En revanche, pour François Geerolf, le revirement de la BCE devrait avoir «des effets directs positifs sur les crédits immobiliers et sur le secteur de la construction», frappés de plein fouet par la hausse brutale des taux directeurs entre juillet 2022 (0,5 %) et septembre 2023 (4,5 %). A cet égard, il estime que la BCE a à l’époque «augmenté les difficultés de l’économie européenne [par ces hausses], au moment où le continent traversait une crise industrielle et une crise énergétique».

Cette séquence brutale de hausse de taux a par ailleurs grandement affecté les comptes publics des pays membres.

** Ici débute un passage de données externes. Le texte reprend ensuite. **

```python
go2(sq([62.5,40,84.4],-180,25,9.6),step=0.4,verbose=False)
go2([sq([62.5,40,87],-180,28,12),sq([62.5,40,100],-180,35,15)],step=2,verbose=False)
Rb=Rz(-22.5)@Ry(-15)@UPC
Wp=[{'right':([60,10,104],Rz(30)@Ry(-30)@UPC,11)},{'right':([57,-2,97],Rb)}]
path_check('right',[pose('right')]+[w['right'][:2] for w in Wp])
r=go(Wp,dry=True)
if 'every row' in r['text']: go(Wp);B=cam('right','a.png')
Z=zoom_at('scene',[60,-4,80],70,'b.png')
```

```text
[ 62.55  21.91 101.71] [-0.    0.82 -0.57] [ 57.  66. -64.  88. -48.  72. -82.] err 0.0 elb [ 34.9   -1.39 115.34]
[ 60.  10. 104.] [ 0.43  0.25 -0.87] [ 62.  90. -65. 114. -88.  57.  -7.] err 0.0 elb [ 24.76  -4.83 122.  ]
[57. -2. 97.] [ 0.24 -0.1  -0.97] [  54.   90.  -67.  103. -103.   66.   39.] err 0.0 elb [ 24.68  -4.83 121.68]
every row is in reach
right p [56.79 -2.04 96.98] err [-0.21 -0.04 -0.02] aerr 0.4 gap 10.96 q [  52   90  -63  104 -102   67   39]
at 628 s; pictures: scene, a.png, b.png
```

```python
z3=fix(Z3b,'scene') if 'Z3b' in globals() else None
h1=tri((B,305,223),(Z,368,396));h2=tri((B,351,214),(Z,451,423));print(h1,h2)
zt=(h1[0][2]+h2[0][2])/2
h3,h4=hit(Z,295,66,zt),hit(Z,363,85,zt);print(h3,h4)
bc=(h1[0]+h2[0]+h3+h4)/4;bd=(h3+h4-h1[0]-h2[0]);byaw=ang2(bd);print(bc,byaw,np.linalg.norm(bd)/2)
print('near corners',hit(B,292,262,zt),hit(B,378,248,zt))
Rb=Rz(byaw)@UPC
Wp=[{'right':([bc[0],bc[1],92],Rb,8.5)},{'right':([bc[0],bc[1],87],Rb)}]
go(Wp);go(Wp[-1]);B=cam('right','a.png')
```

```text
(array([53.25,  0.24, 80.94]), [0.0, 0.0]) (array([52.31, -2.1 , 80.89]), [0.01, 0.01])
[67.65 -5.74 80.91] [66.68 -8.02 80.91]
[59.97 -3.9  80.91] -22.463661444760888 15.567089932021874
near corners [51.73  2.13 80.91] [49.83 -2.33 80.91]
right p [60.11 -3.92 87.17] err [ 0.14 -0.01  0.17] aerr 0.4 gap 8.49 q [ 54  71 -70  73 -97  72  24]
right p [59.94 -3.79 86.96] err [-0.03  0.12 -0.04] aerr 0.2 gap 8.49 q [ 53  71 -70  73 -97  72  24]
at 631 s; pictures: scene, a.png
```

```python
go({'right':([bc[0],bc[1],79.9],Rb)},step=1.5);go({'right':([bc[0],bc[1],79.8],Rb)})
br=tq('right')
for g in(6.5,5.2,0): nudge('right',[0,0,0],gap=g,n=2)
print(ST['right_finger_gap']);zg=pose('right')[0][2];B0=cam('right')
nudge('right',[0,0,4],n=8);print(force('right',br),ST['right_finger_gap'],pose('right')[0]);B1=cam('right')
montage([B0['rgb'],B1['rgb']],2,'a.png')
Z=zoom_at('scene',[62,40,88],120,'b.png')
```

Car ce changement de politique soudain a pesé sur les finances de la Banque centrale, qui a arrêté de verser des dividendes aux Etats actionnaires. Le manque à gagner s’élève à 4 milliards d’euros en moyenne par an pour l’Etat français. Et plus indirectement, la hausse des taux a largement poussé à la hausse les taux d’intérêt payés par les Etats sur leur dette publique.

Par ailleurs, la BCE mène dans le même temps une autre politique, appelée «resserrement quantitatif», qui annule en partie l’effet de détente de ses taux. Ce processus prend la forme d’une diminution drastique du volume des prêts accordés et des obligations détenues par l’institution. Comme le rappelait en février dernier Piero Cipollone, membre du directoire de la Banque centrale européenne, «pour la première fois dans l’histoire de la BCE», l’institution a «deux outils de politique monétaire qui travaillent dans des directions opposées». Car le resserrement quantitatif a pour effet d’assécher la liquidité disponible sur le marché et de pousser à la hausse le loyer de l’argent – le taux d’intérêt –, soit l’inverse des effets de la baisse du taux directeur.

Mise à jour à 16h10 avec une déclaration de Christine Lagarde.